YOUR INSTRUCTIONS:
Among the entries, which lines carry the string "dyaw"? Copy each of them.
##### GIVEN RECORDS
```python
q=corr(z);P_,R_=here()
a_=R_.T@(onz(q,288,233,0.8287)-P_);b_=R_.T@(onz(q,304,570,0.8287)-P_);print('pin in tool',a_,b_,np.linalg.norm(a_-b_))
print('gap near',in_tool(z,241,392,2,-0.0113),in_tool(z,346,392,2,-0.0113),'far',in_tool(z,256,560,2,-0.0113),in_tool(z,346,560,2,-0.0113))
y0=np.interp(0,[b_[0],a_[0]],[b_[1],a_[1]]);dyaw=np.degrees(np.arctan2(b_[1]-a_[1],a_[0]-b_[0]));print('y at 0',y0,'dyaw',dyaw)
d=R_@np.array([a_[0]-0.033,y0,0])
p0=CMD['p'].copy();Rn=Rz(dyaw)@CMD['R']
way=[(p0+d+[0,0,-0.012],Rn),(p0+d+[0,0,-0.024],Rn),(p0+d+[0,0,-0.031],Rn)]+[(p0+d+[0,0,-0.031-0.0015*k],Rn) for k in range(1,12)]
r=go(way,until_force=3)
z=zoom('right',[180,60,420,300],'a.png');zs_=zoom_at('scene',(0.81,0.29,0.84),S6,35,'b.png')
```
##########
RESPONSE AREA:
y0=np.interp(0,[b_[0],a_[0]],[b_[1],a_[1]]);dyaw=np.degrees(np.arctan2(b_[1]-a_[1],a_[0]-b_[0]));print('y at 0',y0,'dyaw',dyaw)
p0=CMD['p'].copy();Rn=Rz(dyaw)@CMD['R']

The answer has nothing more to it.